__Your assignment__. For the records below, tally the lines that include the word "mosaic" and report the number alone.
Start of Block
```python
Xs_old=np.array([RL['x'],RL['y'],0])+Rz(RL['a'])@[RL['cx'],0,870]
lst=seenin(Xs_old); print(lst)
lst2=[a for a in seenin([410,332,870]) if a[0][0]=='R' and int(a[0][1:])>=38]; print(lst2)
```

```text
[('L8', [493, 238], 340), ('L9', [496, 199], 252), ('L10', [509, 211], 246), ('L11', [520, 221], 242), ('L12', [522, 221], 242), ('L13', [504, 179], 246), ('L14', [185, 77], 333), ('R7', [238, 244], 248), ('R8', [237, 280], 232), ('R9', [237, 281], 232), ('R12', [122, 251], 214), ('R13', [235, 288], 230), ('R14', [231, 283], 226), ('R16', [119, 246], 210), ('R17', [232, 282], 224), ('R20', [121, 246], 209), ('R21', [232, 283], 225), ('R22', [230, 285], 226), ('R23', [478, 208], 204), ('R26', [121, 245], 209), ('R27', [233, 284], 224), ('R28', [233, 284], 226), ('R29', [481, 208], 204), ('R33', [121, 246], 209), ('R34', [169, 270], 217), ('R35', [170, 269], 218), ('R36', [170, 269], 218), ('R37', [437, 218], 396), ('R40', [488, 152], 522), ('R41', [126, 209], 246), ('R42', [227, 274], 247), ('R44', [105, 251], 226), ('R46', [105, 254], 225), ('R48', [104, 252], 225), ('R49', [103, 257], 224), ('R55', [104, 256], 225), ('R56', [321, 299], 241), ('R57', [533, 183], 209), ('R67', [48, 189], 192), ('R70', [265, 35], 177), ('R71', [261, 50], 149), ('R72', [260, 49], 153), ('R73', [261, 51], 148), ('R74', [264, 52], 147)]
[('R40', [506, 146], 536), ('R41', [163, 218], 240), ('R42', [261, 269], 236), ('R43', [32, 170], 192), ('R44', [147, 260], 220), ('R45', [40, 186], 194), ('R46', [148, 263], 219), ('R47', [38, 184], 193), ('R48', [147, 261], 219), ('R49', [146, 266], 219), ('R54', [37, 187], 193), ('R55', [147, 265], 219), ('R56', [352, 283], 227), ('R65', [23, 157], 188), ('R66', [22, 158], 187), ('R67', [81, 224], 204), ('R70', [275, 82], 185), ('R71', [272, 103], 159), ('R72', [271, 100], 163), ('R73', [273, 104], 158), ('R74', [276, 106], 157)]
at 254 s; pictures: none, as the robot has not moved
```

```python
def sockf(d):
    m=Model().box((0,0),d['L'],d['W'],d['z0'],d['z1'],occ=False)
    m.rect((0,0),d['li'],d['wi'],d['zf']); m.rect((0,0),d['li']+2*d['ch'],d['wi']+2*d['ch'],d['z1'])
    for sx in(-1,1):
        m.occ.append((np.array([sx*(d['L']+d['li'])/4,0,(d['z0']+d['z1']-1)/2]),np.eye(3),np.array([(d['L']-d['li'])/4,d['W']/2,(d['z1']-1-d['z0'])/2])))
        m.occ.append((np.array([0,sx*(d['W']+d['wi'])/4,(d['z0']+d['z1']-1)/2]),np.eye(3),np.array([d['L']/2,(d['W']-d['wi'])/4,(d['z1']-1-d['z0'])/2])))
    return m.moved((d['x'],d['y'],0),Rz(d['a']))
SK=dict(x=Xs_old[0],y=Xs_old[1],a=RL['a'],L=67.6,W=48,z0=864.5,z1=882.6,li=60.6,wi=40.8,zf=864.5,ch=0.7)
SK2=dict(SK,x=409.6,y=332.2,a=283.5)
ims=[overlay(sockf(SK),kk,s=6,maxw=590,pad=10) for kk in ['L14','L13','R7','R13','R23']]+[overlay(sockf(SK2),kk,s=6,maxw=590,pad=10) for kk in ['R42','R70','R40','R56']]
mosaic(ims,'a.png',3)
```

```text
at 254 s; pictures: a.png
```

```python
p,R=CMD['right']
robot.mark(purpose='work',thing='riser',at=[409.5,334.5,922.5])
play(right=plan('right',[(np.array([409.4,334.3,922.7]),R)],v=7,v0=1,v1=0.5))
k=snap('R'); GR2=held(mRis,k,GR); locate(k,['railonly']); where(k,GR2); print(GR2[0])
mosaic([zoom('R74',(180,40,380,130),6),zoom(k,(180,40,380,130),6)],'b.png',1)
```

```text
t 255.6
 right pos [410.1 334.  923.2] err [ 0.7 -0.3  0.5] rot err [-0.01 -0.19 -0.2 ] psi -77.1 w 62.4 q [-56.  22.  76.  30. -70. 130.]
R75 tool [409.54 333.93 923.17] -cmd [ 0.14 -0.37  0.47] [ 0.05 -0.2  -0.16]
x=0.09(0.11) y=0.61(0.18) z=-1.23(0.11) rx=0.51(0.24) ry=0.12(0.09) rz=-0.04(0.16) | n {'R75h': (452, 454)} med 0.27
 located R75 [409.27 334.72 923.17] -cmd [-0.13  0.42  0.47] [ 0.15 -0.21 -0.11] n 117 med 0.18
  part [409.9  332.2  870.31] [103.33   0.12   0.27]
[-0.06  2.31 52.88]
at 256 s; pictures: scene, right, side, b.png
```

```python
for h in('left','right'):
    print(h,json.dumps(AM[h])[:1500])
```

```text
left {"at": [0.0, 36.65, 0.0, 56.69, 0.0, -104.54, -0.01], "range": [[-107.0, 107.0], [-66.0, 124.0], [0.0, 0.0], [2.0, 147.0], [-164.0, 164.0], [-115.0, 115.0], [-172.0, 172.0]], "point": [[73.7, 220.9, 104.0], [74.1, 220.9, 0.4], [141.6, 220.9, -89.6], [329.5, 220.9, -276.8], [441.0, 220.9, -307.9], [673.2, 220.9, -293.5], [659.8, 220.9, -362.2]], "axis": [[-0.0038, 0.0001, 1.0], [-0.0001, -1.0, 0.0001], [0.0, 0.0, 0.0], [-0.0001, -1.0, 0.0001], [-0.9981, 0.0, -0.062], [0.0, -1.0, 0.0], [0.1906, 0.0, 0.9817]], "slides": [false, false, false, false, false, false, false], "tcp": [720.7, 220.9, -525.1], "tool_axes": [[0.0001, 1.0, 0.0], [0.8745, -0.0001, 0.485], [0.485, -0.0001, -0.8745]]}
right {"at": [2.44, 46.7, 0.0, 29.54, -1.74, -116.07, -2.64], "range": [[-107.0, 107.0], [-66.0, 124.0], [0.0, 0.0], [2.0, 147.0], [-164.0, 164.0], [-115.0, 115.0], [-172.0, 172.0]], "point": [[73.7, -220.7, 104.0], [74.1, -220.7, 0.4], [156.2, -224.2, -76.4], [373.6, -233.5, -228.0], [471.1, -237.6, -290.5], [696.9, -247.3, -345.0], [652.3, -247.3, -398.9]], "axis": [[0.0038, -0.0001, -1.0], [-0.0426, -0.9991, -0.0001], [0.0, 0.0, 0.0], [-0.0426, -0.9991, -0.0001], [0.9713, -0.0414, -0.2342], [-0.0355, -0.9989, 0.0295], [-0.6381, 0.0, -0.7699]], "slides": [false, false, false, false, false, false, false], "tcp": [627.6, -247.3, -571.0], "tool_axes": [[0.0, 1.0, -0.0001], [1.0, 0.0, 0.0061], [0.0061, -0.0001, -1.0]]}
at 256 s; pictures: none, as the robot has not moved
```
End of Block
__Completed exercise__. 2